Russian investigators moved to indict protest leader Alexei Navalny in a fraud and laundering case Tuesday, just days after he walked out of another case with a suspended term.

Navalny and his brother Oleg “stole” a total of 30 million rubles and laundered 21 million rubles from French cosmetics company Yves Rocher and a Russian firm MPK, the powerful Investigative Committee said, formally presenting the charges.

The indictment follows a protracted investigation into a company belonging to Navalny and his brother, which Alexei Navalny dismissed as persecution of his political activities.

It also comes just days after 37-year-old Navalny was released with a suspended term on October 16 in another case which saw him convicted of stealing in a timber deal.

In April, investigators launched a probe against Navalny and his younger brother Oleg, accusing them of fraud against MPK, whom they allegedly “convinced” to “sign a deliberately unprofitable contract” which resulted in the firm losing 3.8 million rubles.

This MPK probe was then combined with an earlier case, in which the Navalnys were indicted last December.
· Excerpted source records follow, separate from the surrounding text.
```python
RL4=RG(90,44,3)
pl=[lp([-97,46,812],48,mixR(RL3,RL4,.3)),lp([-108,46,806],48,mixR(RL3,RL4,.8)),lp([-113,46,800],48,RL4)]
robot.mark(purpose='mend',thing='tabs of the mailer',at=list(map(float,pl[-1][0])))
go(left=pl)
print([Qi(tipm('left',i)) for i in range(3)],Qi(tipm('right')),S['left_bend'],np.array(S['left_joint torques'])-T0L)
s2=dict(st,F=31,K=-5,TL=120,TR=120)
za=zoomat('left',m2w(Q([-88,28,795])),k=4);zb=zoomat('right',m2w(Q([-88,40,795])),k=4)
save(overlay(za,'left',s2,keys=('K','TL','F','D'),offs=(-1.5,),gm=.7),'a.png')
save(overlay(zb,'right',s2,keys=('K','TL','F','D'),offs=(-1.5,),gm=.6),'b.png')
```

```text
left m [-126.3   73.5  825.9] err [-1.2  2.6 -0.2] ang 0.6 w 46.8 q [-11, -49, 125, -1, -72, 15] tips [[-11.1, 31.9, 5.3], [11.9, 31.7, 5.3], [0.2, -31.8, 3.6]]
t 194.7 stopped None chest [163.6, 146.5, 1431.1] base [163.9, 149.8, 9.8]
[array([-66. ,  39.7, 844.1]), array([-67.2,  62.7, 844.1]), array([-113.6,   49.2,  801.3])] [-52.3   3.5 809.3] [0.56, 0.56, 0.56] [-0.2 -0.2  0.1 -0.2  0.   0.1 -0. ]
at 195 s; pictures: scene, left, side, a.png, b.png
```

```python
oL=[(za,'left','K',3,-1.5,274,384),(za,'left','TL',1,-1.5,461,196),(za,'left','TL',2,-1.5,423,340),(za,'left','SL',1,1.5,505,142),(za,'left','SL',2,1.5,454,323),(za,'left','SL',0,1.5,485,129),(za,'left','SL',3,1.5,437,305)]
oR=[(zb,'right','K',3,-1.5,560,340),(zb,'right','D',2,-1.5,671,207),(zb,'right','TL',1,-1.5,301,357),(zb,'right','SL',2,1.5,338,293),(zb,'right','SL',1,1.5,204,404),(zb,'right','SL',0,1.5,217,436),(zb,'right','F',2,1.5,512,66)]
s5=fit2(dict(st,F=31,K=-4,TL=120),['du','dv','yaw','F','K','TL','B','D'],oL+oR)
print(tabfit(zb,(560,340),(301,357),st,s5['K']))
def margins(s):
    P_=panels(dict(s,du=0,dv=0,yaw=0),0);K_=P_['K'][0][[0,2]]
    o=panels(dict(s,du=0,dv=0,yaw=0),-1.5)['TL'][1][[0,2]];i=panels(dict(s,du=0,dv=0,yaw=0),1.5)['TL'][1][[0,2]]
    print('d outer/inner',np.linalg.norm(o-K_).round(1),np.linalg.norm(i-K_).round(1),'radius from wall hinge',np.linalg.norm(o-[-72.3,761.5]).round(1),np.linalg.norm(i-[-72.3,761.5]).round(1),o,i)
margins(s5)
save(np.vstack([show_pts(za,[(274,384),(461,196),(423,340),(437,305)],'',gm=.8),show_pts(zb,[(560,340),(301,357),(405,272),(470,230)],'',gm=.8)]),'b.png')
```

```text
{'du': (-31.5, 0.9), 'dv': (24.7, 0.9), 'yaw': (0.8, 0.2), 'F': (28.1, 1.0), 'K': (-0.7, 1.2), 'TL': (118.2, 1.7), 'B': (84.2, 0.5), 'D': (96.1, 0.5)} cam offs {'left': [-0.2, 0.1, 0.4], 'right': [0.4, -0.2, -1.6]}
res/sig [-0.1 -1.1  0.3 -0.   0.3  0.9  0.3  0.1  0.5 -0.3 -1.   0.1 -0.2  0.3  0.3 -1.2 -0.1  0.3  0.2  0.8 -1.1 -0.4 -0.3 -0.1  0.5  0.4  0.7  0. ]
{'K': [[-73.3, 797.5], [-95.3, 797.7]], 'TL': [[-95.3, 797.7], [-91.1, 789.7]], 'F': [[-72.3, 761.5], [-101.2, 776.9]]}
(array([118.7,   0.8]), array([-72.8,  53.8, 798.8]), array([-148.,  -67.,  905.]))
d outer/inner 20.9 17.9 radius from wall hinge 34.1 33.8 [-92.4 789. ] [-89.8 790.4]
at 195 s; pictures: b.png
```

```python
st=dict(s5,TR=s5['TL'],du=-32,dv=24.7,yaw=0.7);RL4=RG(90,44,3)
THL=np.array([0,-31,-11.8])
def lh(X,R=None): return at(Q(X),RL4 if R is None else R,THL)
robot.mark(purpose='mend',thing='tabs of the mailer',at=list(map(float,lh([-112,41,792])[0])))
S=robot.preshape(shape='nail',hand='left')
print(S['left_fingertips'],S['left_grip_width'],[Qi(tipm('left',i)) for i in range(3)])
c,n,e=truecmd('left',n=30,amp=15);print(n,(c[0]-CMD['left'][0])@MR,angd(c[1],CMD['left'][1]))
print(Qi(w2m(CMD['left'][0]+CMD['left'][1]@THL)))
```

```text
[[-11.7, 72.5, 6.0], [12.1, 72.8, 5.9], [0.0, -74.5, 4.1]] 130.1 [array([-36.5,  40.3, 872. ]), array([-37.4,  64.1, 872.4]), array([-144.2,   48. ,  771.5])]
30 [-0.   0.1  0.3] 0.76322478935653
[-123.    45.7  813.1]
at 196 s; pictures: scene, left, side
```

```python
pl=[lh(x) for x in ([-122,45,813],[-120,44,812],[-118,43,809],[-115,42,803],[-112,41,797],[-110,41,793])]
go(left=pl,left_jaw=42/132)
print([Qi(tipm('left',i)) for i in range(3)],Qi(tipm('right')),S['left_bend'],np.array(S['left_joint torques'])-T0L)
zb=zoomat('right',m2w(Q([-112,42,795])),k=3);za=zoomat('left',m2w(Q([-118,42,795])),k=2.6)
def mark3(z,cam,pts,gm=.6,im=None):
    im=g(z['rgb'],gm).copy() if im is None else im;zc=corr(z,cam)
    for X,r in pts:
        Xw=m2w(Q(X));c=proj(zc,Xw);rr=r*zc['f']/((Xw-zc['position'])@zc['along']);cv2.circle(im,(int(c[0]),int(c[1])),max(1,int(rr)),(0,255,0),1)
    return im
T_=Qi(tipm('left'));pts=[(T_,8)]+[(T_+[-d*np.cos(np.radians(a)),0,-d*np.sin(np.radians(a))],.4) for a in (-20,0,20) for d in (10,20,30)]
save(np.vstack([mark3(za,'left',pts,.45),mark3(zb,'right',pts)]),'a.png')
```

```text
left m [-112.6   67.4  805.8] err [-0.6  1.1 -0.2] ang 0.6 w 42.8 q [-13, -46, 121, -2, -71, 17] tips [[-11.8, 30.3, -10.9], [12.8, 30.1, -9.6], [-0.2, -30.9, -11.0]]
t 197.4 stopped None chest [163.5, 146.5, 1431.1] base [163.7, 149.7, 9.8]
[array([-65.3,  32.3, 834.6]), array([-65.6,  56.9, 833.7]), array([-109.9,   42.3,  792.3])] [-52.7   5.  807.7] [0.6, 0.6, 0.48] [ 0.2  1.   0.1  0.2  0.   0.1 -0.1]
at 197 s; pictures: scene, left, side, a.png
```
That earlier probe accused them of embezzling 55 million rubles, the amount their company received from Yves Rocher for transportation services.

The investigators’ statement on Tuesday gave new figures, saying the Navalnys stole 26 million rubles from Yves Rocher and four million rubles from MPK, and then embezzled a total of 21 million rubles.

The charges are punishable by up to 10 years in prison.

The opposition leader denounced the latest indictment as “nonsense” but predicted another protracted trial is on the horizon.

“Of course we will see another case,” he told the Echo of Moscow radio. “And then another, since they believe that it makes a big impression on me that they can always keep an open case running that can be used to put me in prison for a long time.”

The opposition politician rose to prominence during the massive anti-Vladimir Putin protests in the winter of 2011-12.

He won 27 percent in September polls for Moscow mayor against a Kremlin-backed incumbent, proving himself as a serious political contender in the capital.

His brother is not involved in politics, keeping a low profile as an employee in Russia’s postal service company Russian Post, and first emerged to a wider public when news broke of the prosecution.